To be fair, I notice morbidly obese people myself. When I was 80 pounds heavier I played the "Is she fatter than me?" game and now I still notice but it's with a greater sense of empathy and understanding about what their experience must be like. I think as humans it is natural to react to anyone who is different. However, I do think that people could use more empathy when they deal with those around them who are fat or are limited in any way.

I think a reason people feel fat people are fair game is the belief that a fat person chooses to be fat. While it's true that my life has been a series of choices and some very negative choices fueled my weight gain, I would offer to anyone thinking about a fat person's accountability that it is far more complicated than that.

I feel the same way about a homeless person on the street. That person is standing there not necessarily because they are irresponsible or bad but because of a series of reactions and decisions to their life--things that happened to them, misfortune, lack of coping skills, even tragedy.

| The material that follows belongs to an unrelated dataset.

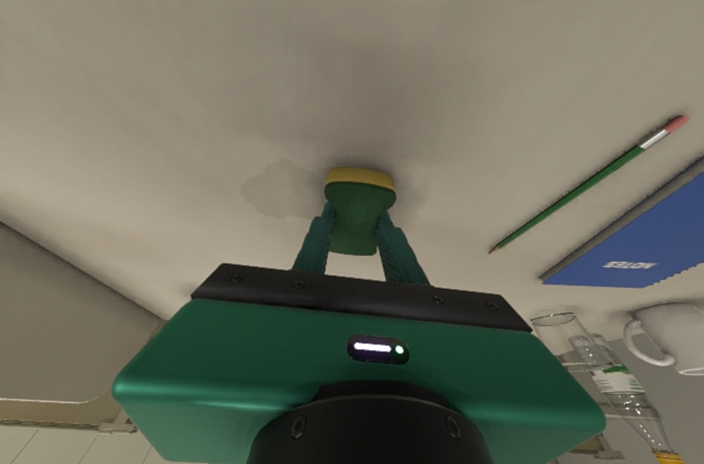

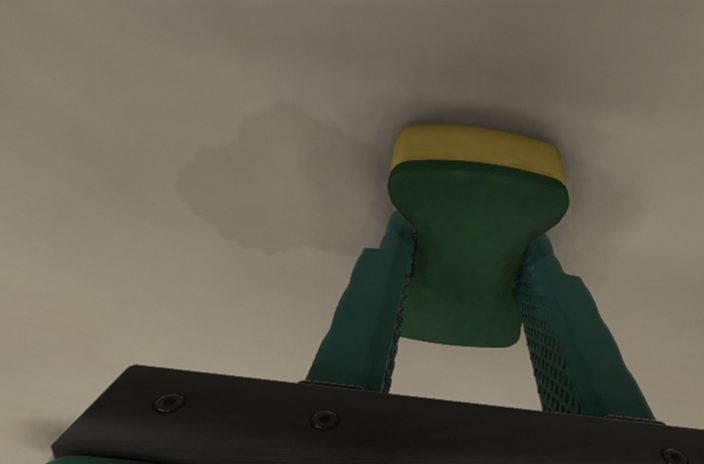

My mother used to say every time she saw someone whose plight she pitied, "There but for fortune go I."  Each of us comes with his or her own set of life experiences and coping skills. I am pretty sure we shouldn't judge and convinced we should really ramp up the kindness with which we treat others--no matter what predicament they find themselves in.

One benefit of losing weight and something I have seen change with each pound of weight loss is that people are nicer to me. I am sure it's a combination of things--and trust me I have thought long and hard about this: First, people are nicer to people who are more attractive. That sounds like a generalization, but I am convinced of it. Secondly, people who feel good about themselves expect to be and are treated better than those who do not.

So no matter what your personal situation--thin, average, overweight or obese--think about a few things the next time you see a fat person. What are they facing? What sort of personal challenges do they deal with daily? How can you be a little kinder to them? How can you level their playing field in that moment and help them to feel like it's okay for them to be there?

Who knows, they may have just lost 80 pounds and are well on their way toward personal success.